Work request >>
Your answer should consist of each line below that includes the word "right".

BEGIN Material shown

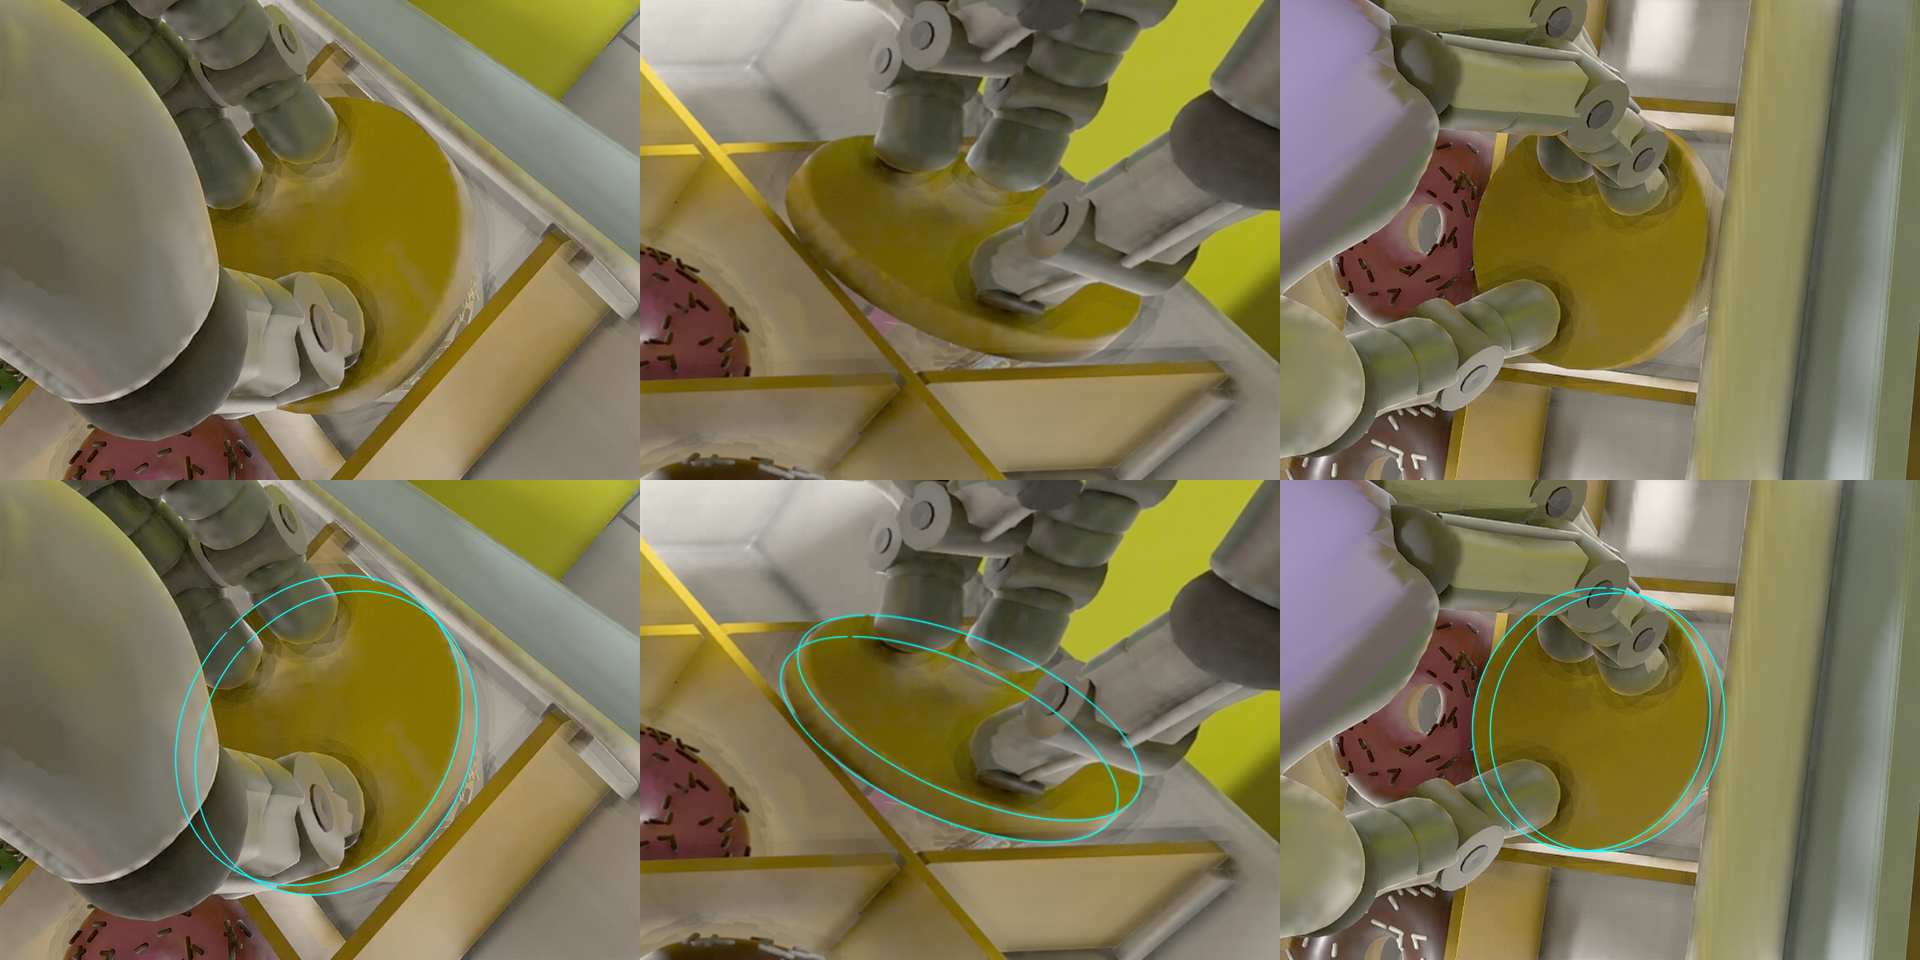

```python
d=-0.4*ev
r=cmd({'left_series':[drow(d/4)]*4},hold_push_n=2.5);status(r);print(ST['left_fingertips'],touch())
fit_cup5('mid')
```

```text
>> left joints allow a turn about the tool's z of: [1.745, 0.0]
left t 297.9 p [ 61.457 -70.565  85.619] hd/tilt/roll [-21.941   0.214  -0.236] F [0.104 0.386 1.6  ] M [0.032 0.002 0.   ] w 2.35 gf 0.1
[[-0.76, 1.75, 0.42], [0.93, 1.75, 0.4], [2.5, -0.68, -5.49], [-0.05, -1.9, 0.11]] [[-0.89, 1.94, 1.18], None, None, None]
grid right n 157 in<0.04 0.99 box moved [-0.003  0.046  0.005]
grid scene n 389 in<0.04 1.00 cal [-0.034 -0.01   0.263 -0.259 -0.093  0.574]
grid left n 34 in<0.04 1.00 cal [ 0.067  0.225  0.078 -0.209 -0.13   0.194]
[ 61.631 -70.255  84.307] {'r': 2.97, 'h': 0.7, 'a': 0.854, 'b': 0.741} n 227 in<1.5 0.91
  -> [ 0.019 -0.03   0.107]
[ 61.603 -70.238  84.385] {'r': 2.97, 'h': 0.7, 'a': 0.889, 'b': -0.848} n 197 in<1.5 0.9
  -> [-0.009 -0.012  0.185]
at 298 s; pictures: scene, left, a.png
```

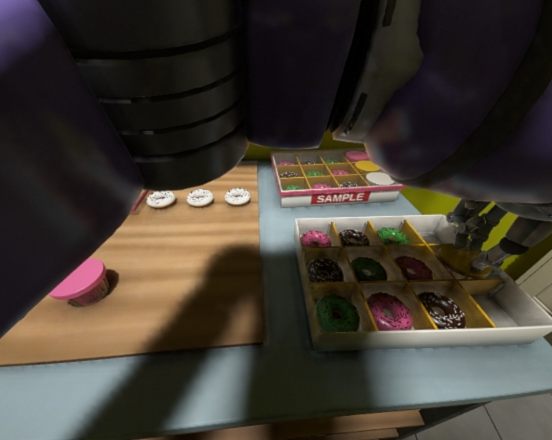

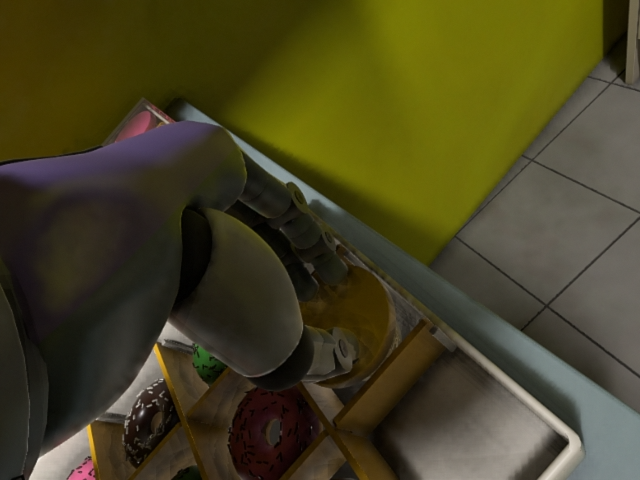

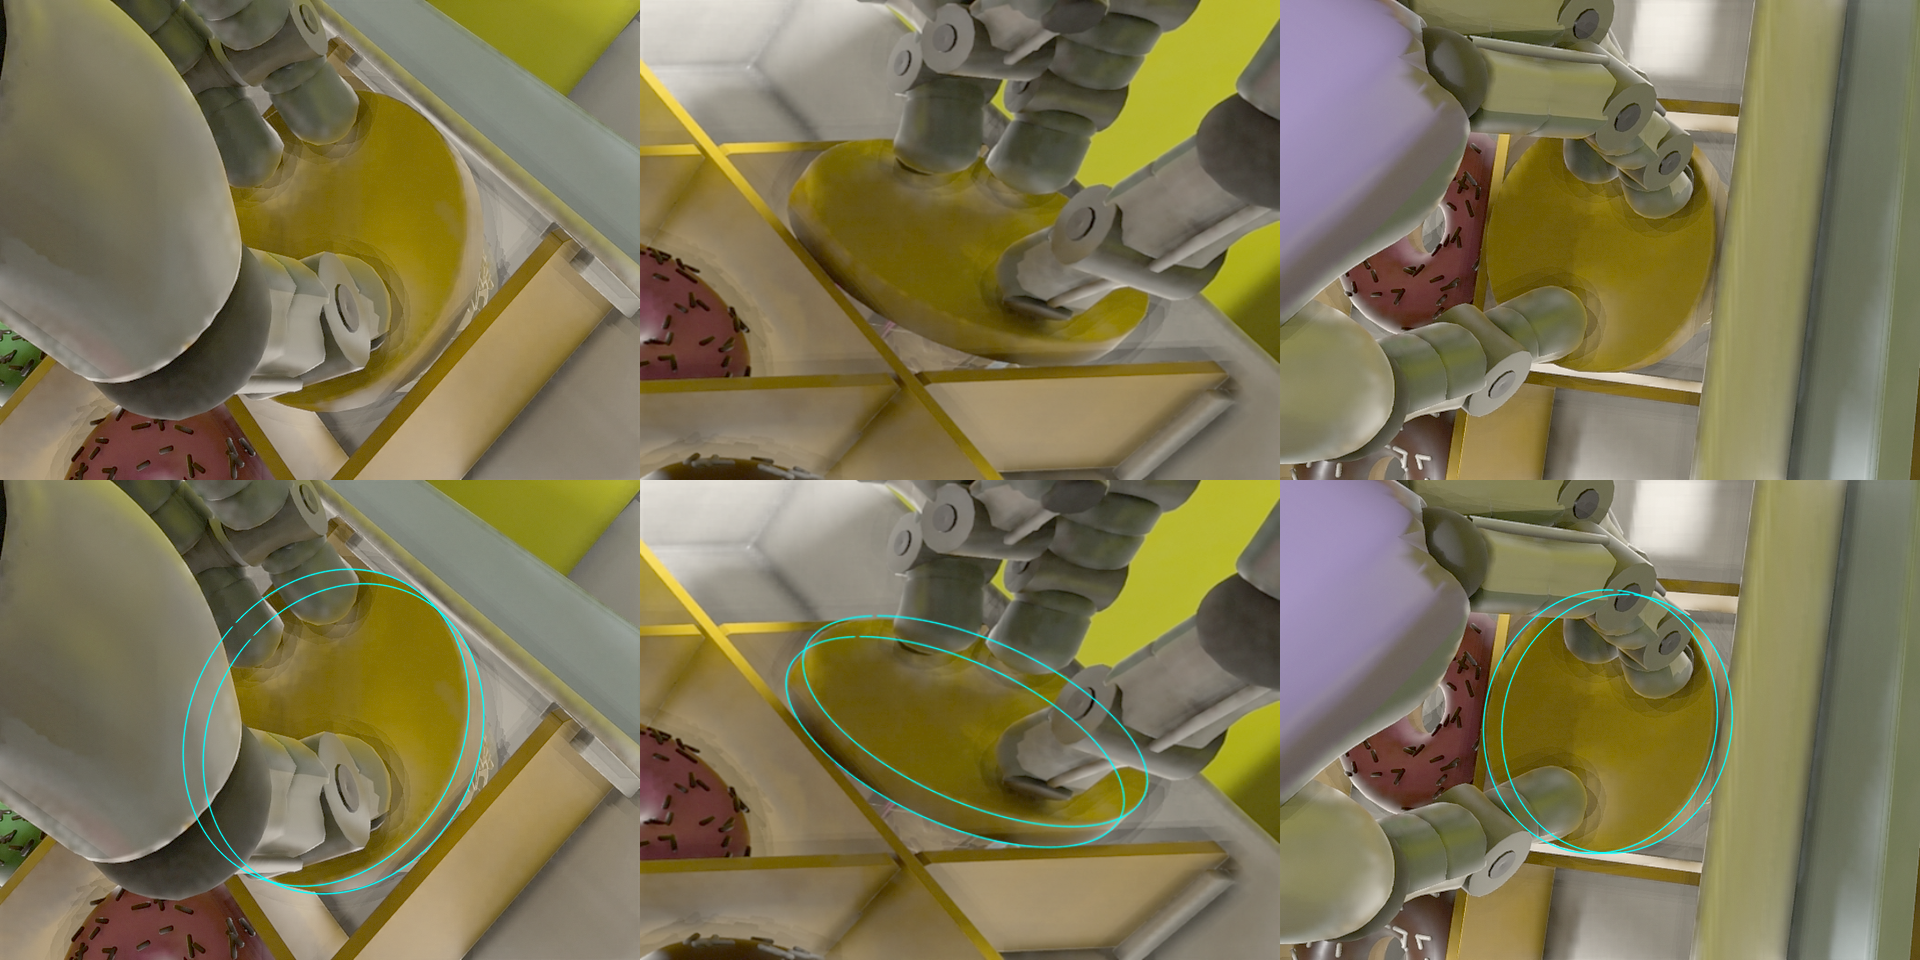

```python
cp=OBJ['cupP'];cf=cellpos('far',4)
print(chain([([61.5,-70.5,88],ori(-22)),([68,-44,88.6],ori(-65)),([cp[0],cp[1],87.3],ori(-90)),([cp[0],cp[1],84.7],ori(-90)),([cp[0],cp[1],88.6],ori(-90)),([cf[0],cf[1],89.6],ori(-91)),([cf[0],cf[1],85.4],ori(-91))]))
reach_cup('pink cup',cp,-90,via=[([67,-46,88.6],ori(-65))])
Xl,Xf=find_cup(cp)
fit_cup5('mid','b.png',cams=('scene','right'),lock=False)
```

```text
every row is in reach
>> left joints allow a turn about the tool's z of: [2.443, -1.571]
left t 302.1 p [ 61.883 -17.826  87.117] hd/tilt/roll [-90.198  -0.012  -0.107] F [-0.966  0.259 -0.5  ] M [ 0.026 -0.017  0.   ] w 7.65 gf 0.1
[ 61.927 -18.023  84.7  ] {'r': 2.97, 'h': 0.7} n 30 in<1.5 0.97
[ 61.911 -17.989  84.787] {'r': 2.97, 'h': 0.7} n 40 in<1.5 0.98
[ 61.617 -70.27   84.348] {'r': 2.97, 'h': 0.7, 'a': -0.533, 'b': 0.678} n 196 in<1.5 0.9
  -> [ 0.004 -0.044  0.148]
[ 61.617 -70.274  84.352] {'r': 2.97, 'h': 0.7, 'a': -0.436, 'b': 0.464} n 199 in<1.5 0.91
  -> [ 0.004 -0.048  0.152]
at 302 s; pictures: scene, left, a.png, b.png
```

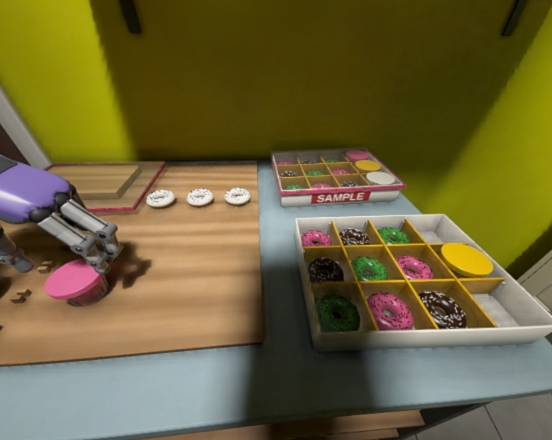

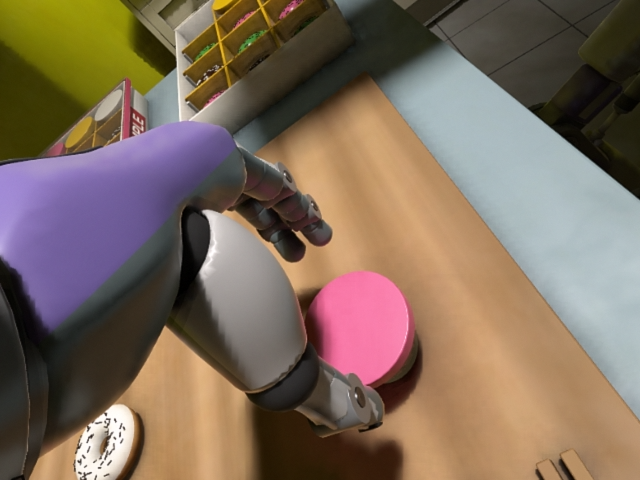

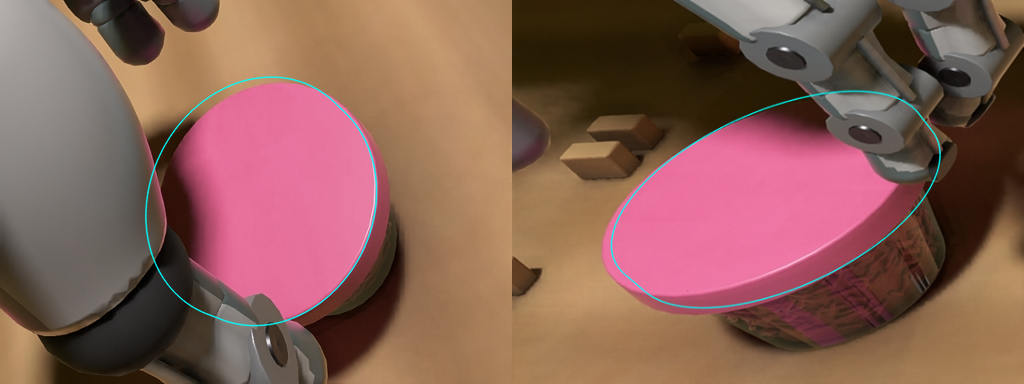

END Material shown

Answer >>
grid right n 157 in<0.04 0.99 box moved [-0.003  0.046  0.005]
fit_cup5('mid','b.png',cams=('scene','right'),lock=False)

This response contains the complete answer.